Bad Plastics, Good Plastics

10 June 2018 - // Opinions
Erik Solheim
Former Head of UN Environment

An unfortunate consequence of our campaigning against the tide of plastic pollution is that some think the United Nations has decided to go to war with the plastics industry. That could not be further from the truth.

The fact is that plastics are a miracle material and could even be the very thing that saves humanity from catastrophic climate change. The problem in our oceans isn’t plastics, it’s what we do with them. Over the years, we got lazy – creating an infinite number of single-use, throwaway items like bags, drinking straws or pointless packaging. These items are often used for just a few seconds, and then cast away indefinitely to take up space in a landfill or float around the oceans.

Plastic particles have been found at the bottom of the Mariana Trench, the deepest point on earth. Lumps of polystyrene have been seen floating amid the icebergs, and starved whales have washed up in Spain and Norway with their digestive systems crippled by plastic bags. At the current rate, we’re turning the seas into a plastic soup, although for some tidal convergence zones that is already the case.

Local people from Watamu work with Local Ocean Conservation to pick up plastic on the beach, on each Friday. © UNEP/Cyril Villemain

The bottom line is that many plastics are not resource efficient and are a waste management nightmare.

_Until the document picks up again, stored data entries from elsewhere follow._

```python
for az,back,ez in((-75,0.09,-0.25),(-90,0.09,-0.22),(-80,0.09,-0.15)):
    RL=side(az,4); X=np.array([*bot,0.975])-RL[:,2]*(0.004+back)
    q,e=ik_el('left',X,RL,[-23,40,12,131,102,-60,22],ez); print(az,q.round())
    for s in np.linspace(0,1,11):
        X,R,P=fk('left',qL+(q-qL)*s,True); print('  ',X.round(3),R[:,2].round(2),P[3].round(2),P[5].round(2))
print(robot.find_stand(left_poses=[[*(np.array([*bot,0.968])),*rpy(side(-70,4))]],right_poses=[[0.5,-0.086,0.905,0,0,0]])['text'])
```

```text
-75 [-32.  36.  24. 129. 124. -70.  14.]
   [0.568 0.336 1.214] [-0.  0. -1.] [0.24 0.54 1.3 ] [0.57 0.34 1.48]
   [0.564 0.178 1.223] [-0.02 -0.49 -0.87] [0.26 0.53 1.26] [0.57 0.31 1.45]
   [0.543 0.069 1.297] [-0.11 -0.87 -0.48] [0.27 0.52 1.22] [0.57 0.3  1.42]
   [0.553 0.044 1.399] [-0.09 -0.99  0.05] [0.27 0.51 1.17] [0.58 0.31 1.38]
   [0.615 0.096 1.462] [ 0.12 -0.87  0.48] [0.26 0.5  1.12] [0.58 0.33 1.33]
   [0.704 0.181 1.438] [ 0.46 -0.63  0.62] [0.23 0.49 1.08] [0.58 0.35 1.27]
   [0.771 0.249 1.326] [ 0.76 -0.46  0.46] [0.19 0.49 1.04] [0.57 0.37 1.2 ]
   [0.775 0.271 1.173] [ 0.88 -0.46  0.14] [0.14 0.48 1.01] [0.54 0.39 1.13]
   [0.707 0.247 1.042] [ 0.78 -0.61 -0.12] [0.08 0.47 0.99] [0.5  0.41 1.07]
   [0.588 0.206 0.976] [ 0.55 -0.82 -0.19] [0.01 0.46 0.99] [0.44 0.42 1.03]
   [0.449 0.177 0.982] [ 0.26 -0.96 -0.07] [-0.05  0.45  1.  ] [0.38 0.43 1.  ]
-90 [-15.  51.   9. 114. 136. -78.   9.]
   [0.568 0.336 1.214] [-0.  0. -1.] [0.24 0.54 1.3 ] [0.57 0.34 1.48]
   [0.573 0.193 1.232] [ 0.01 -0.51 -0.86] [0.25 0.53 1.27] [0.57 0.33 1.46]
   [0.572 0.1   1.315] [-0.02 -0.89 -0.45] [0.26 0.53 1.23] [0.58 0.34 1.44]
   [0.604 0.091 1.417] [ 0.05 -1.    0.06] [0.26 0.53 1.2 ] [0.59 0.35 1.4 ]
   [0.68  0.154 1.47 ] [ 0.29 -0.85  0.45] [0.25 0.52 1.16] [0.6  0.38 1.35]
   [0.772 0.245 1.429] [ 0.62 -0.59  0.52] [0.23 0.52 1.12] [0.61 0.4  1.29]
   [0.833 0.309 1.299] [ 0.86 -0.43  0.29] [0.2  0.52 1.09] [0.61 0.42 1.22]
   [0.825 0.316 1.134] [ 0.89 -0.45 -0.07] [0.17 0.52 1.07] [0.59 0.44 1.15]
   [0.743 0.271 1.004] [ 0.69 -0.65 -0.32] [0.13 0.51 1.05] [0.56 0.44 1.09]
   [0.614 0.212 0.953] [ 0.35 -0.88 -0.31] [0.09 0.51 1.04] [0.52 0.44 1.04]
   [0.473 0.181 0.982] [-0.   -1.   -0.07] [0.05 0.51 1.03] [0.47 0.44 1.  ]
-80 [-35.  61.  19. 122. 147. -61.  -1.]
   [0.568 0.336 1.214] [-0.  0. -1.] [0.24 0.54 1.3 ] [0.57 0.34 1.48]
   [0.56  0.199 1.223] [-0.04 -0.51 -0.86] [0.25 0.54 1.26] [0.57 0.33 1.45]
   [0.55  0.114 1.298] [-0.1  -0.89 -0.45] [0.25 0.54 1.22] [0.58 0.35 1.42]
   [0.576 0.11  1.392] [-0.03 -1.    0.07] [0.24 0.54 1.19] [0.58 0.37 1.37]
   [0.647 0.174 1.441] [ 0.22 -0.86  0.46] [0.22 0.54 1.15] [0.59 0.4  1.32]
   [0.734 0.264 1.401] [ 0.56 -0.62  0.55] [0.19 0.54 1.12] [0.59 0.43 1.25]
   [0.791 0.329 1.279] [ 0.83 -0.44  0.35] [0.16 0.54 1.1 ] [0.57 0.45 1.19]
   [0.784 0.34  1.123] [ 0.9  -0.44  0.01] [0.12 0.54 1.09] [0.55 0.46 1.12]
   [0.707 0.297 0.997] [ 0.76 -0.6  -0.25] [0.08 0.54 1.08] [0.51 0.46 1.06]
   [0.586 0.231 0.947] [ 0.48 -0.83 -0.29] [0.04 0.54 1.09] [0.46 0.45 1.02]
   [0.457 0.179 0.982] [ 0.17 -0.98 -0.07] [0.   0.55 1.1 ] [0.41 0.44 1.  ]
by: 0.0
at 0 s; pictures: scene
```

The way forward is clearly the EU’s new plastics strategy and a ban on single-use plastics. In turn, we have to be far smarter, which is why, ultimately, we’ll be campaigning for upstream change. We need to see smarter designs and an end to the kind of levels of planned obsolescence that we see today in so many products. In other words, manufacturers must start to think about and be accountable for the full lifecycle of their products.

This shift will also have a bearing on the clean energy revolution. Plastics will be at the center of solutions to a whole host of environmental issues – and therein is a huge opportunity for the sector to transform some of its worst practices, notably that of churning increasing quantities of single-use plastics.

The bottom line is that plastics are not resource efficient and are a waste management nightmare.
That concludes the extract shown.